In this hypothetical situation, the police officer did not contravene the Fourth Amendment to the United States Constitution. Since Officer Smith was on routine patrol, he did not require probable cause to start engaging the stranger in a conversation (Shwegel, 2007; Roberson, Wallace and Stuckey, 2007). Officer Smith did what is procedural that any police officer can do. He parked his patrol car, headed straight on foot in the direction of Mr. Radley, and inquired from him if he could ask him some questions. Surprisingly, the stranger agrees. If he could have not said yes, then the detective could have been obliged to stop engaging him in any further conversation. However, since he agreed, the action of the officer to talk to him is justifiable. From the scenario, it is evident that the suspect was not detained of his free will and he was at liberty to leave the conversation at any time, which he comfortably did approximately five minutes later.

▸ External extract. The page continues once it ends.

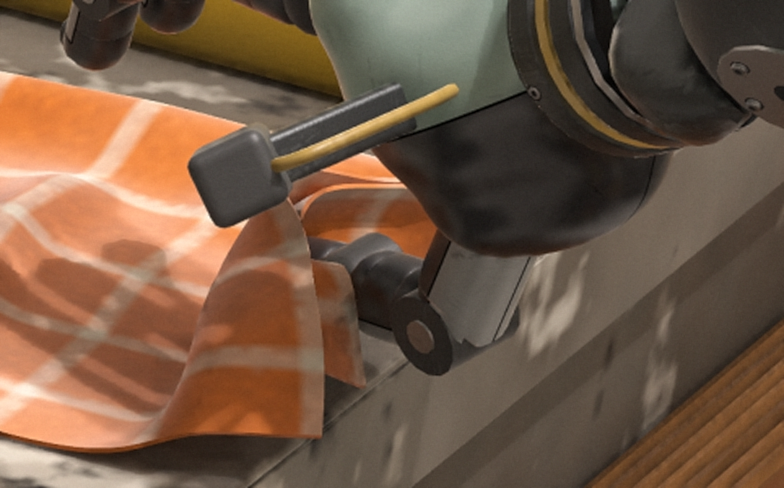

As Mr. Radley walked into the grocery store, the officer glanced at his pick-up truck. Under the plain view law, this action is justifiable (Bergman and Berman, 2009, p.54). Mr. Radley is not privileged to privacy concerning the passenger compartment of his pick-up track since nothing that is set out in plain view is subject to confidentiality. Furthermore, using a flashlight does not contravene this since the officer only used it to aid his vision. The items that the officer saw sticking out under the front seat of the pick-up made him be suspicious of the vehicle he had never seen before in Hickory Falls. This made him have reasonable suspicion that the stranger in town might have been involved in a criminal act. Burglars usually use the items the officer discovered to break into houses. Furthermore, the items were hidden in the vehicle. Why does a glasscutter or a carpenter hide his tools of trade? A person who does legal business is not ashamed as Mr. Radley was about his equipment. Because of these reasons, the actions of the officer to check if the stranger had any active warrants and to make inquiries with the dispatcher are justified. The officer was simply involved in pro-active policing that has been shown to be able to reduce the crime rate (Paynich and Hill, 2010, p.199).

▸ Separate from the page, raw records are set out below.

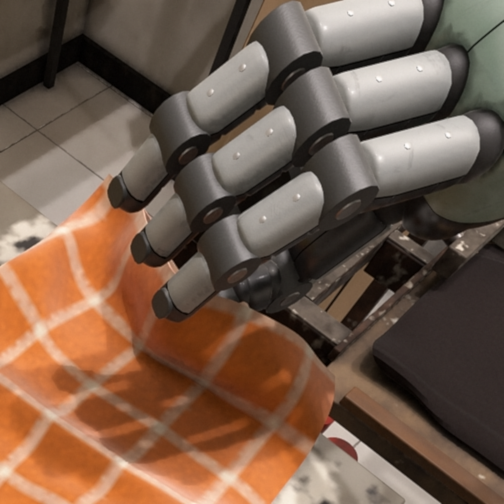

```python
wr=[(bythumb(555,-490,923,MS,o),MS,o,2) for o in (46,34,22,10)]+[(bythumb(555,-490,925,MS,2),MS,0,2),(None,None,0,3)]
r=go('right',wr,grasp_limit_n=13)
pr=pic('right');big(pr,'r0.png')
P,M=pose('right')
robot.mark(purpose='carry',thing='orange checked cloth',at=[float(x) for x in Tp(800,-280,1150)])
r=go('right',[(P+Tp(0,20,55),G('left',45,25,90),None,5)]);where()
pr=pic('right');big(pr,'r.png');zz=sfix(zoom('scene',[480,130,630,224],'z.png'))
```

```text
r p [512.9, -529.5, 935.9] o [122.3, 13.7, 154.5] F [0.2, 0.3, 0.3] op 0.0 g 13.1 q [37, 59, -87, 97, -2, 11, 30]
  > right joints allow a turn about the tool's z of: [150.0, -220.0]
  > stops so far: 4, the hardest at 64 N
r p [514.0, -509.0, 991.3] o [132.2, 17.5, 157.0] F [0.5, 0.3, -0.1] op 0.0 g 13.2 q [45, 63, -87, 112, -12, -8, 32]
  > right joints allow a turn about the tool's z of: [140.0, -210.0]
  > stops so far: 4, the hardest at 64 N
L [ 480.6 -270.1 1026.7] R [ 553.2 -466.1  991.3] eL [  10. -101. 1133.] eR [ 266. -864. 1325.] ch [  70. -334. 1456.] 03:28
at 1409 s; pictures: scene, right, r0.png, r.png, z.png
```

As the newcomer in town gets into his vehicle and speedily drives off, Officer Smith closely trails him. This action by the officer is also perfectly legal since he was aware that he was about to run him. Therefore, if Mr. Radley could have been implicated in a criminal act, he could have easily handed him over to the authorities. As the chase continued, the officer got vital information from the dispatcher about recent crimes in the neighborhood where a glass cutter had been employed in making way for the criminals. At this moment, the detective has probable cause to order the suspect to halt the pick-up and detain him or in other words make a “Terry Stop” (Lippman, 2010, p.125).

When Mr. Radley came out of the vehicle, he was agitated, swore at the detective and waved his arms around. Therefore, for the protection of the officer and the suspect, the officer carried out a pat-down search, handcuffed him, and advised him against leaving until things were cleared. After a probable cause has been established, it is lawful to prevent a suspect from leaving until all the suspicion has been cleared. However, as much as it is for investigative purposes, the detention should be done within a reasonable amount of time. In this scenario, ten minutes is a reasonable amount of time since it is the duration the homeowner took to get to the scene of the incident. Once the suspect was found innocent, he was released at once. In this hypothetical situation, the actions of Officer Smith were legal.

References

Bergman P., & Berman, S. J. (2009). The criminal law handbook: know your rights, survive the system. Berkeley, Calif. : Nolo Publishing.

Lippman, M. R. (2010). Criminal procedure. Los Angeles: Sage Publication.

Paynich, R., & Hill, B. (2010). Fundamentals of crime mapping. Sudbury, Mass.: Jones and Bartlett Publishers.

Roberson, C., Wallace, H., & Stuckey, G. (2007). Procedures in the Justice System (8th ed.). New Jersey: Pearson Prentice Hall.

Schwegel, T. (2007). Probable cause. New York: St. Martin’s Paperbacks.